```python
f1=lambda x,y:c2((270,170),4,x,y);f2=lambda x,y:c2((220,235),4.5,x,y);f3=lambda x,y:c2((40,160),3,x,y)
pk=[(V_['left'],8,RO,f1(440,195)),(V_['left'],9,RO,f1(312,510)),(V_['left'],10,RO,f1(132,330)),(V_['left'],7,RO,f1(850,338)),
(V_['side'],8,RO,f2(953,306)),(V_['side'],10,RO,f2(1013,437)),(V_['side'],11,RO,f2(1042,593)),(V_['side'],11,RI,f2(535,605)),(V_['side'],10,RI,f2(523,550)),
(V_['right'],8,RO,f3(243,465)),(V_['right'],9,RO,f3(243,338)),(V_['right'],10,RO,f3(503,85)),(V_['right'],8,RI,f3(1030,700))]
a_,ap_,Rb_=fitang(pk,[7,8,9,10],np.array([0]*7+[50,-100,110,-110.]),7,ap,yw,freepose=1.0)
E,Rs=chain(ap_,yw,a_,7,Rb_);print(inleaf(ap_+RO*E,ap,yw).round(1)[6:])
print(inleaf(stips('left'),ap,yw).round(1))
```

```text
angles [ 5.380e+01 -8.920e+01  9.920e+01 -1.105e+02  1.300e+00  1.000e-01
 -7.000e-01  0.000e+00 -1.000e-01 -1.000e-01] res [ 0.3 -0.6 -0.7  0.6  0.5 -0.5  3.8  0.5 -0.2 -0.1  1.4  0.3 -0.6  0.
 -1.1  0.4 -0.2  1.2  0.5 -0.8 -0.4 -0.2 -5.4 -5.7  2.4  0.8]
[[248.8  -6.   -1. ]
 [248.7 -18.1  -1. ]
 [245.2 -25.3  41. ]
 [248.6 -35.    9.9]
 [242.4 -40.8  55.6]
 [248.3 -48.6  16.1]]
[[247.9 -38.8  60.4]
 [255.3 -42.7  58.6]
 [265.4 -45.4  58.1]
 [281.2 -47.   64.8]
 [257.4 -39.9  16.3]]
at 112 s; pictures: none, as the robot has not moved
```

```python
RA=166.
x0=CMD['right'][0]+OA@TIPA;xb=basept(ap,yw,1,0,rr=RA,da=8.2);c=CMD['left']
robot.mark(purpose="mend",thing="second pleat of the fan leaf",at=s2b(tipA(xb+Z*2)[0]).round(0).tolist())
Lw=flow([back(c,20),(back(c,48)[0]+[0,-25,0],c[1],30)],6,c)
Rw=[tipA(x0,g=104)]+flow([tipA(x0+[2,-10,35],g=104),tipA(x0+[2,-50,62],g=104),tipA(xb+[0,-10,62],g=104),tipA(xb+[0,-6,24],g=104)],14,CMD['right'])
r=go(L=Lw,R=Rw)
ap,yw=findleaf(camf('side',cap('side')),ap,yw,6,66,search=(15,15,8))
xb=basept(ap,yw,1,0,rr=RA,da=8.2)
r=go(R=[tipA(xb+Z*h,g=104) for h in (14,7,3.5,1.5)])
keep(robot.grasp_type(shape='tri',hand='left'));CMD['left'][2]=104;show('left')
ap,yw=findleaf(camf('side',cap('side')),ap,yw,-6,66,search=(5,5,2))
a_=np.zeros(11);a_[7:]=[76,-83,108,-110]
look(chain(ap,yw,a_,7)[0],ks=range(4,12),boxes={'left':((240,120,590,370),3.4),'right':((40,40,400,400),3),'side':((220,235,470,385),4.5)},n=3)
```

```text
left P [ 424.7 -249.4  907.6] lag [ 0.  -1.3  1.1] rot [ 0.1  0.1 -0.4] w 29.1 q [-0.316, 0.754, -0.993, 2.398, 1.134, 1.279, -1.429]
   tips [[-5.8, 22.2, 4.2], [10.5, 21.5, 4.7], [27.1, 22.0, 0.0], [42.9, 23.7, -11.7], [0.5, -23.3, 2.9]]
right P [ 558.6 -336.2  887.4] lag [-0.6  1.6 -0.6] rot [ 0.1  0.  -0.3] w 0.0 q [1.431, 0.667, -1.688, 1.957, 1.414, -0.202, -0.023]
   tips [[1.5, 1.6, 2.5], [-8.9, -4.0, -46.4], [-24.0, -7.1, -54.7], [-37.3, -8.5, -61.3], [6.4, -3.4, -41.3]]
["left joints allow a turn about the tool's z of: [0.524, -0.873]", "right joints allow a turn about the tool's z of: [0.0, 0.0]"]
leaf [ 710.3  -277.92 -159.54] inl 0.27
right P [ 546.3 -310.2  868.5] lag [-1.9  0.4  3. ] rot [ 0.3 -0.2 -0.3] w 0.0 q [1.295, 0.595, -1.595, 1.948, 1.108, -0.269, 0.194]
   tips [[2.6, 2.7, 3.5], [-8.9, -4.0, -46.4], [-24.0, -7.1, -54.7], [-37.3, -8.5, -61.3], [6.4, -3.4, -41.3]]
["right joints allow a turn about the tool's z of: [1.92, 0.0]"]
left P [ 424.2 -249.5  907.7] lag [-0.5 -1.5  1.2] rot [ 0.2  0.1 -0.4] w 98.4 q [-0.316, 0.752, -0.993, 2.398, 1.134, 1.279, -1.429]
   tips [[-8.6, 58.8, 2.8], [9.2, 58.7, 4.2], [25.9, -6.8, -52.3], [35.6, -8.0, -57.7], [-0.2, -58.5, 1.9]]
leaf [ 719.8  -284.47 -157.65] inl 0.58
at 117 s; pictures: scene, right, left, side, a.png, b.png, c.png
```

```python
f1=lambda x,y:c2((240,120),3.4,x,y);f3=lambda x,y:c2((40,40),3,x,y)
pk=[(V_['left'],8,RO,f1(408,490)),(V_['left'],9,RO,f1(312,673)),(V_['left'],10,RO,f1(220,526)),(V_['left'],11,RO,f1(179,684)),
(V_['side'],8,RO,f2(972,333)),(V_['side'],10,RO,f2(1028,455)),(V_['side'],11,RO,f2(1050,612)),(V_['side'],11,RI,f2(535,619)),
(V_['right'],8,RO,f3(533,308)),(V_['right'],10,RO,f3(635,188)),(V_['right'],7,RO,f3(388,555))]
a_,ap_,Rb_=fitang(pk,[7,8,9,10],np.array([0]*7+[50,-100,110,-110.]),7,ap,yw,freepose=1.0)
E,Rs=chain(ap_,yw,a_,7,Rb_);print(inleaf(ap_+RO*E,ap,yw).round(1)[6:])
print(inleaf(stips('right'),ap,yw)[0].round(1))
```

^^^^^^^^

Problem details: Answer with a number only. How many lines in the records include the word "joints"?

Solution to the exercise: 2